General Information
Math 350 is a proof-based continuation of Math 250, covering abstract vector spaces and linear transformations, diagonalization, Jordan canonical form, and inner product spaces. Math 350 is one of two courses most mathematics majors may take to satisfy the upper-level algebra requirement. The other is Math 351.
The focus of Math 350 is axiomatic linear algebra, starting from the abstract notions of vector space and of linear transformation. Students will be expected to write precise proofs, building on their proof-writing experience from Math 300. From this abstract viewpoint, linear algebra will be developed far beyond Math 250, with new insight and new applications.

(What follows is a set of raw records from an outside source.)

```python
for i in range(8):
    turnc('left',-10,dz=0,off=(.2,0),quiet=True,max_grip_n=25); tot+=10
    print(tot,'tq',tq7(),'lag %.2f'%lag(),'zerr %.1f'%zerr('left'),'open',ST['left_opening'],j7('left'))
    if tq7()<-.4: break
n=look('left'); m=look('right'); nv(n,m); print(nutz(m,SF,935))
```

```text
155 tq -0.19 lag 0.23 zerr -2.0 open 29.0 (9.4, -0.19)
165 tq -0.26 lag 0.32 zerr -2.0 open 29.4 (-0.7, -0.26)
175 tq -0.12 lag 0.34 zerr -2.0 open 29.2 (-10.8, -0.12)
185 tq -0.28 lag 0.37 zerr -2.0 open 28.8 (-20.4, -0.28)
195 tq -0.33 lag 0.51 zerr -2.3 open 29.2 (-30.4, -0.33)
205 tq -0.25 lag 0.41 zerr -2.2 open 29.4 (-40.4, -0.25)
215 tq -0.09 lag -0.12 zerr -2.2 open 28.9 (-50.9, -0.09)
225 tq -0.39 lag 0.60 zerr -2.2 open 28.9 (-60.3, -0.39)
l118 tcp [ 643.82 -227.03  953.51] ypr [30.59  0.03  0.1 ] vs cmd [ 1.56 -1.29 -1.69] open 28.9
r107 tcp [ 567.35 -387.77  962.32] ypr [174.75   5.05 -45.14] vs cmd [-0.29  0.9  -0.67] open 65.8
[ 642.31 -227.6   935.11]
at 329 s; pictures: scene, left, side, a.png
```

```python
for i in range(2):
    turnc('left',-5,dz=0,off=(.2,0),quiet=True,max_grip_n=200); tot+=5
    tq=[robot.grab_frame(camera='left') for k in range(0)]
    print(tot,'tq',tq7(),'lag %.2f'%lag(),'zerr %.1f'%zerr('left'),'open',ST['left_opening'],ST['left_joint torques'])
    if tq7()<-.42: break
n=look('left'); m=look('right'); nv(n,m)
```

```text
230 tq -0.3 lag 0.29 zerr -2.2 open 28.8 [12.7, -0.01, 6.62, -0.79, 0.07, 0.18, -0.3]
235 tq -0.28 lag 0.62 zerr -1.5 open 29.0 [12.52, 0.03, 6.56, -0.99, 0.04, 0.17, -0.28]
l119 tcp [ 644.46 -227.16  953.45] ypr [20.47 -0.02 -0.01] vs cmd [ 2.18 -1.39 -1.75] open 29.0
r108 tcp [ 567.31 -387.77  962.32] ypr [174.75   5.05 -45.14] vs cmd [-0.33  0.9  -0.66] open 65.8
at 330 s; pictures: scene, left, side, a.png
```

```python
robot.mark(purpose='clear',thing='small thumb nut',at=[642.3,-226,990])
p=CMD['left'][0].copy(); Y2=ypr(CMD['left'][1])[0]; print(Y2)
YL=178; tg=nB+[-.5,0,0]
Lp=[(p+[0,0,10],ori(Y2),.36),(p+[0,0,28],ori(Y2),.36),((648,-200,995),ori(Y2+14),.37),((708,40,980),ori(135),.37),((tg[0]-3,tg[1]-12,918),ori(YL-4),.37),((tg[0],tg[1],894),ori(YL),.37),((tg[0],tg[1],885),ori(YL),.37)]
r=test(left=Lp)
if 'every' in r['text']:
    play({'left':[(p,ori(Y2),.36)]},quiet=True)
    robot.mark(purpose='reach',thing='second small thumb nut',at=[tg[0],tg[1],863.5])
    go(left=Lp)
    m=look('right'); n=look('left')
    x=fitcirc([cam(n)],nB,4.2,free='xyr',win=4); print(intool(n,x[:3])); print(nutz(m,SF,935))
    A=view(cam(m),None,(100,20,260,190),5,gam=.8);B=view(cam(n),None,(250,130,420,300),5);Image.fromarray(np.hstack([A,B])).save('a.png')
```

The honors section of Math 350 covers the same topics as the non-honors sections, but in significantly greater depth. Enrollment in the honors section requires the approval of the Honors Advisor.
Prerequisites
- Math 250, Introductory Linear Algebra
- and a C or better in Math 300, Mathematical Reasoning
- and Math 251, or Math 291, Multivariable Calculus
Enrollment in the honors section requires the approval of the Honors Advisor.
Textbook
For current textbook please refer to our Master Textbook List page
General Syllabus
Topics, in approximate sequence:
- Review of the basic ideas and techniques of Math 250
- Abstract vector spaces
- Subspaces; span of subsets; linear independence
- Bases and dimension
- Linear transformations; matrix representation
- Composition of linear transformations; invertibility
- Change-of-coordinate matrices (change of basis)
- Theoretical aspects of systems of linear equations
- Determinants and their properties
- Eigenvalues and eigenvectors; the characteristic polynomial
- Diagonalizability
- Invariant subspaces; the Cayley-Hamilton Theorem
- Jordan canonical form
- Real and complex inner product spaces
- Normal and self-adjoint matrices; unitary and orthogonal matrices
Instructors have some flexibility in deciding which proofs to treat.
As time allows, with the instructor’s discretion, some subset of the following topics may also be covered: Dual spaces, Direct sums of subspaces, Minimal polynomial, Rational canonical form, Normal and self-adjoint operators, Bilinear and quadratic forms, Applications of the theory.